Stone had a huge decision to make regarding the finale. Stone was slated to sing the moving “A Bit of Both” in Los Angeles, but his mother was moved to hospice care.

“I called the producers and told them the situation,” Stone recalled. “My mom had days, not weeks or months, left to live.”

The producers gave Stone the choice of taping his catchy tune or staying in Spokane. “They said they understood if I wanted to stay here,” Stone said from his South Hill home. “The producers said that family is most important.”

However, Stone’s mother encouraged him to finish the process. Stone flew into Los Angeles to capture “A Bit of Both” and he was on a flight back home two hours after the taping. When the votes were cast, Stone was the lone participant hanging at home.

“The producers sent a guy to my house and my wife (Tara Lawson) and my mom watched that last show together,” Stone said. “My mom was on her death bed, but the cameraman who flew here was so cool. We broke bread.

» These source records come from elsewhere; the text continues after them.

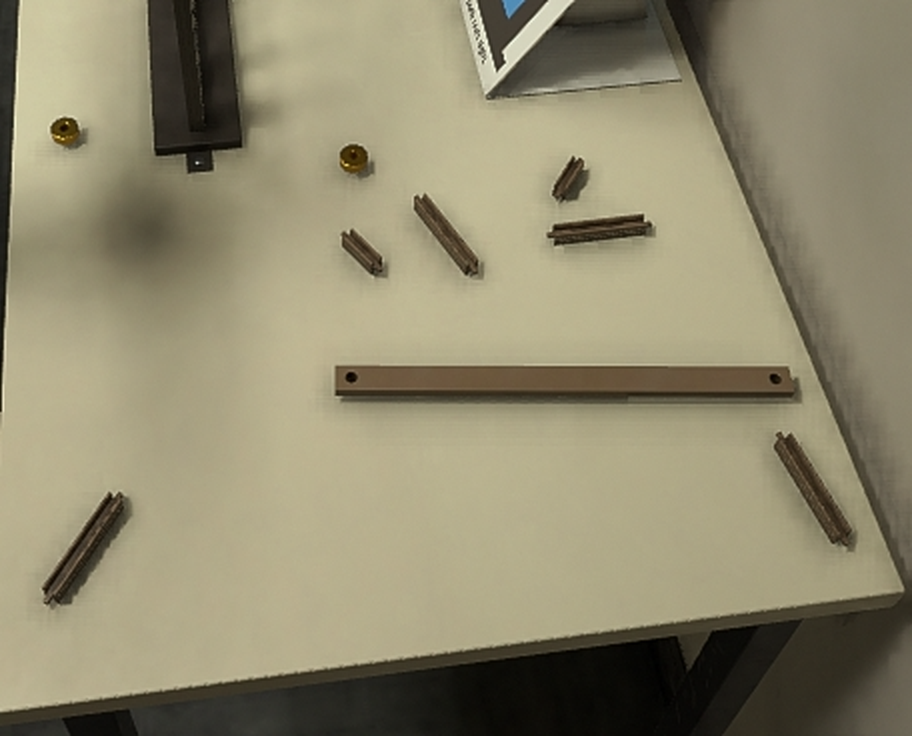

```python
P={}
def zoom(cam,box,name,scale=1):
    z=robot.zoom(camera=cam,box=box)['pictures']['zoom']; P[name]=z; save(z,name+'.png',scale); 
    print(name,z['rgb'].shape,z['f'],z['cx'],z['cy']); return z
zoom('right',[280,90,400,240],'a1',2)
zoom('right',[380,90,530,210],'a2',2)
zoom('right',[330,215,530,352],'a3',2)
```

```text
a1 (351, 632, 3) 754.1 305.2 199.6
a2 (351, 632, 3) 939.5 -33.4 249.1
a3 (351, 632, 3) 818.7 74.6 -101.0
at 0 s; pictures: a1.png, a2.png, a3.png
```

“It was an amazing night. I have to give a shout out to everybody on the show. They were so kind and so accommodating. It was great to share those last moments with my mom in that manner.”

Stone, 35, made his mother and the state of Washington, who he represented, proud by winning the juried vote while up against 55 singer-songwriters from around the country.

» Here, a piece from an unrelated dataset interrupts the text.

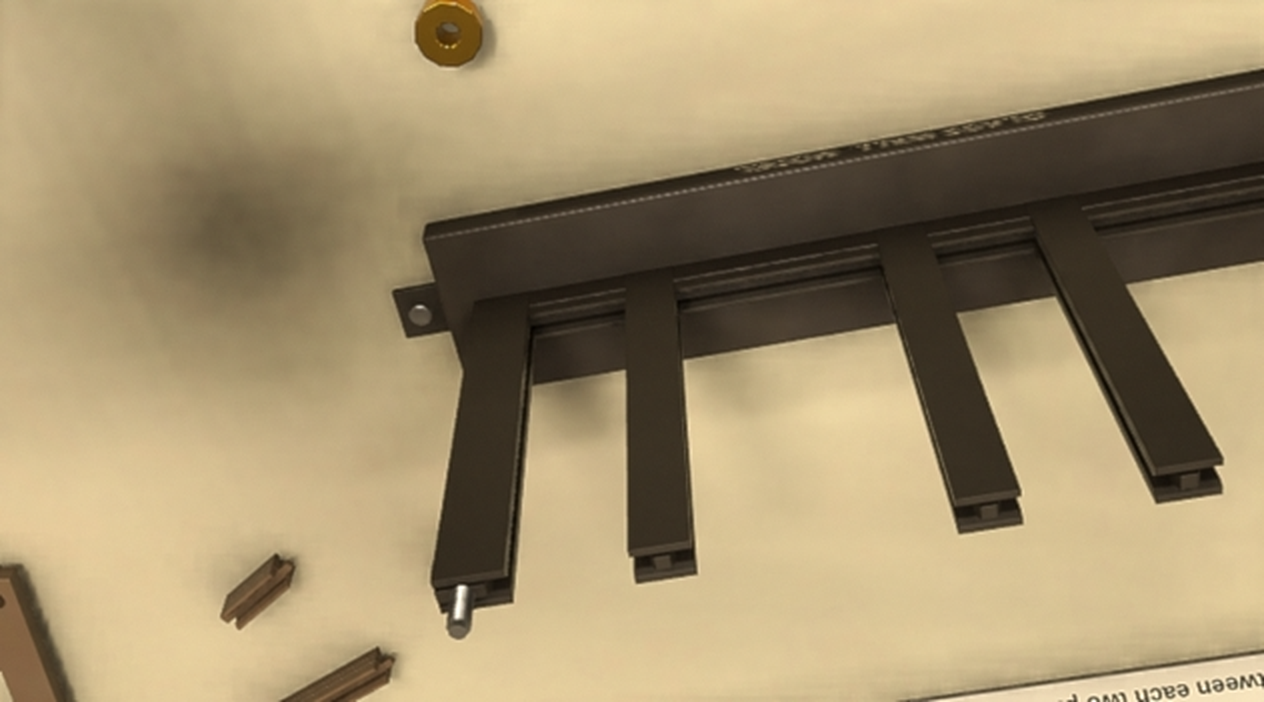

“What Allen accomplished was significant,” Morrissey said. “First off, I’m a big fan of his going way back. … Allen is so talented. Allen winning the juried part of the show was significant.

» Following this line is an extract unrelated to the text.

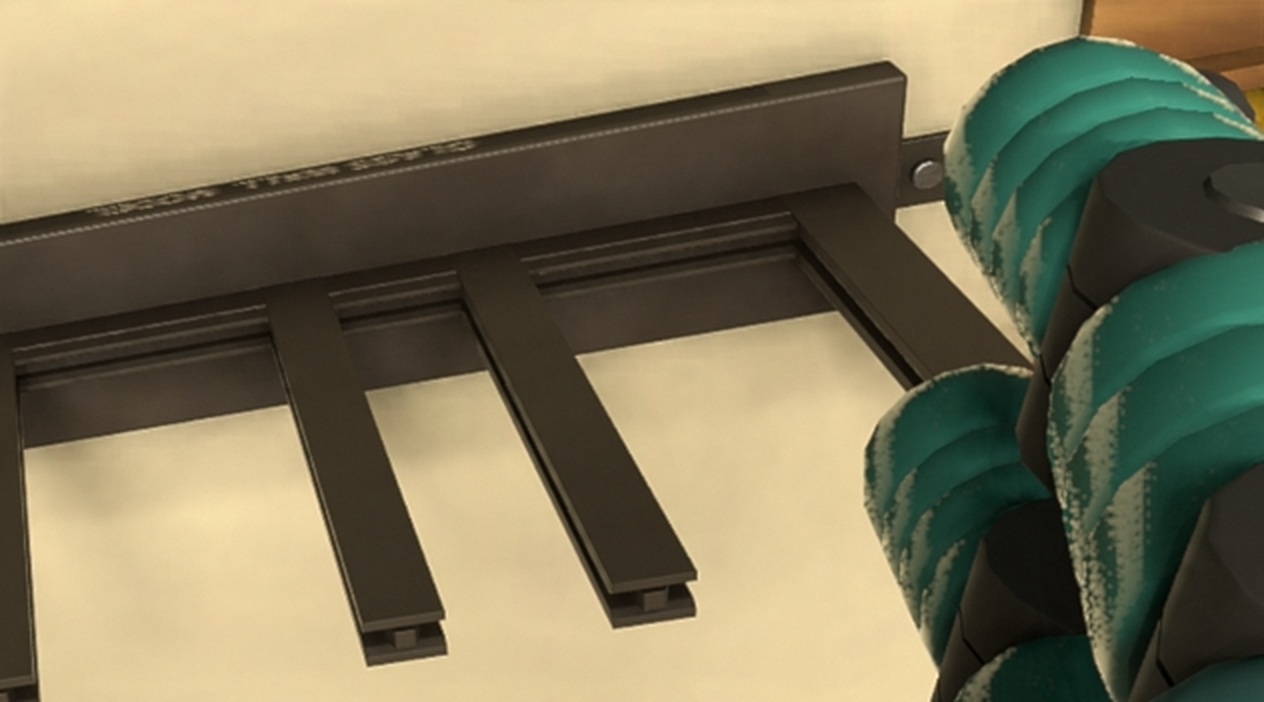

“He blew us away as a singer-songwriter and as a person who just lights up a room. He has so much to be proud of considering what he accomplished on our program.”

It was an impressive showing for Stone, who finished first among the 10 finalists with juried points from those in the music industry. Stone won the most regions with New England, Midwest, Mountain, Mid-Atlantic, Pacific West and Southwest.

“That was such an amazing experience that I was able to share with my family,” Stone said. “I’ll never forget it.”

Stone didn’t win the contest since the national fan vote, which carries the most weight, catapulted AleXa of Oklahoma to first place overall during the initial run of the reality-TV music contest.

“The voting system was explained to me several times, but I never understood what the producers meant,” Stone said.

It doesn’t matter since Stone made a huge impact winning the industry vote. Stone, who will perform Friday through Sunday at the Stone Family Field Trip at Zephyr Lodge in Liberty Lake, has moved on.

“I had no choice but to take the next step,” Stone said. “I’m looking forward to our event. A lot of people are coming out. It’s going to be intimate. It’s capped at 600 people a day. That’s going to be fun and I’m working on a new album. It’s getting interesting.”

But Stone can’t help but look back at his mother and his experience on the contest.

“It was incredible,” Stone said. “Michael Bolton was there and he competed. That was sick! All of the contestants stayed at the same hotel, and we became friends.

“When I look back at it, in life you have the chance to go through doors and it’s up to you to walk through them. Since I said yes, I got to meet Kelly (Clarkson) and Snoop (Dogg).

“Meeting Snoop was incredible. I asked him about his career. I asked if it was all perfectly coordinated or random chaos. This is a guy that has said ‘yes’ throughout his career. He was on Death Row Records and up for a capital murder charge and where is he now but on a cooking show with Martha Stewart … Snoop has his footprint on every American pop culture moment.”

Allen said he learned a lot from Snoop and the show.

“My mom had the chance to see it,” Allen said. “I think about her all the time. I can only move forward for her, myself and my family.”